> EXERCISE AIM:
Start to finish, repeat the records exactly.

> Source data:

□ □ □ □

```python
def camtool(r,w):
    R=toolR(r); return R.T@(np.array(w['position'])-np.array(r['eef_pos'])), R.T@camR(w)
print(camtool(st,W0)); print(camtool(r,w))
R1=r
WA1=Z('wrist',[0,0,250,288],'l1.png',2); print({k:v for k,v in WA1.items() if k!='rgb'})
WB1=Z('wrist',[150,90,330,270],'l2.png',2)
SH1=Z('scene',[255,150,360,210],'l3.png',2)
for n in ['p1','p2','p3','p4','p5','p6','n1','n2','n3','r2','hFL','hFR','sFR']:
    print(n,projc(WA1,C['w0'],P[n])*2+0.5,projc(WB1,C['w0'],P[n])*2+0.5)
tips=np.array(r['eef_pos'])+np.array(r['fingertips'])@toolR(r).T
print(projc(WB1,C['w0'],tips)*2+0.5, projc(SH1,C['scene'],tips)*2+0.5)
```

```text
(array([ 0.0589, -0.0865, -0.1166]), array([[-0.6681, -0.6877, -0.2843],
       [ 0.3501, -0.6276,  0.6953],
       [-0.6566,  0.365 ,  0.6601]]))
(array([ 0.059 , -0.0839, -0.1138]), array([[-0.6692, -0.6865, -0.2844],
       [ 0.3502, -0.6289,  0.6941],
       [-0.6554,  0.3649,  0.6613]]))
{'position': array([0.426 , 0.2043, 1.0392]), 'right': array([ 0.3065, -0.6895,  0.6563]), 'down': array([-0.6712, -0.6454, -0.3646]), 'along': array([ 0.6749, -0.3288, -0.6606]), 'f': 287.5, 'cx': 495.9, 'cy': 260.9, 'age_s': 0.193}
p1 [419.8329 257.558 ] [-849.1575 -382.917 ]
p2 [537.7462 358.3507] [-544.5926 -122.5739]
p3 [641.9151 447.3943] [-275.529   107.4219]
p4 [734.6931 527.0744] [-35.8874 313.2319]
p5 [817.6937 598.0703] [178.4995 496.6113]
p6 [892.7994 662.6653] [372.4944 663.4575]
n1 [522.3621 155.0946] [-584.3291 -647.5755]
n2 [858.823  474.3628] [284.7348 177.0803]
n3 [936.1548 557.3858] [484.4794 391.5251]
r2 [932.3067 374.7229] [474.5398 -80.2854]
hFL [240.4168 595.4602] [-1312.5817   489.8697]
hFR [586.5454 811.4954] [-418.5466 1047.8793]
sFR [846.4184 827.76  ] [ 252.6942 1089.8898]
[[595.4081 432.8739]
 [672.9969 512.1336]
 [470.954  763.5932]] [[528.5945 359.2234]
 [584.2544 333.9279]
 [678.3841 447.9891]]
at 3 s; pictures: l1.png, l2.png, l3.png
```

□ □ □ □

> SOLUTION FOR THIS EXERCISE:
```python
def camtool(r,w):
    R=toolR(r); return R.T@(np.array(w['position'])-np.array(r['eef_pos'])), R.T@camR(w)
print(camtool(st,W0)); print(camtool(r,w))
R1=r
WA1=Z('wrist',[0,0,250,288],'l1.png',2); print({k:v for k,v in WA1.items() if k!='rgb'})
WB1=Z('wrist',[150,90,330,270],'l2.png',2)
SH1=Z('scene',[255,150,360,210],'l3.png',2)
for n in ['p1','p2','p3','p4','p5','p6','n1','n2','n3','r2','hFL','hFR','sFR']:
    print(n,projc(WA1,C['w0'],P[n])*2+0.5,projc(WB1,C['w0'],P[n])*2+0.5)
tips=np.array(r['eef_pos'])+np.array(r['fingertips'])@toolR(r).T
print(projc(WB1,C['w0'],tips)*2+0.5, projc(SH1,C['scene'],tips)*2+0.5)
```

```text
(array([ 0.0589, -0.0865, -0.1166]), array([[-0.6681, -0.6877, -0.2843],
       [ 0.3501, -0.6276,  0.6953],
       [-0.6566,  0.365 ,  0.6601]]))
(array([ 0.059 , -0.0839, -0.1138]), array([[-0.6692, -0.6865, -0.2844],
       [ 0.3502, -0.6289,  0.6941],
       [-0.6554,  0.3649,  0.6613]]))
{'position': array([0.426 , 0.2043, 1.0392]), 'right': array([ 0.3065, -0.6895,  0.6563]), 'down': array([-0.6712, -0.6454, -0.3646]), 'along': array([ 0.6749, -0.3288, -0.6606]), 'f': 287.5, 'cx': 495.9, 'cy': 260.9, 'age_s': 0.193}
p1 [419.8329 257.558 ] [-849.1575 -382.917 ]
p2 [537.7462 358.3507] [-544.5926 -122.5739]
p3 [641.9151 447.3943] [-275.529   107.4219]
p4 [734.6931 527.0744] [-35.8874 313.2319]
p5 [817.6937 598.0703] [178.4995 496.6113]
p6 [892.7994 662.6653] [372.4944 663.4575]
n1 [522.3621 155.0946] [-584.3291 -647.5755]
n2 [858.823  474.3628] [284.7348 177.0803]
n3 [936.1548 557.3858] [484.4794 391.5251]
r2 [932.3067 374.7229] [474.5398 -80.2854]
hFL [240.4168 595.4602] [-1312.5817   489.8697]
hFR [586.5454 811.4954] [-418.5466 1047.8793]
sFR [846.4184 827.76  ] [ 252.6942 1089.8898]
[[595.4081 432.8739]
 [672.9969 512.1336]
 [470.954  763.5932]] [[528.5945 359.2234]
 [584.2544 333.9279]
 [678.3841 447.9891]]
at 3 s; pictures: l1.png, l2.png, l3.png
```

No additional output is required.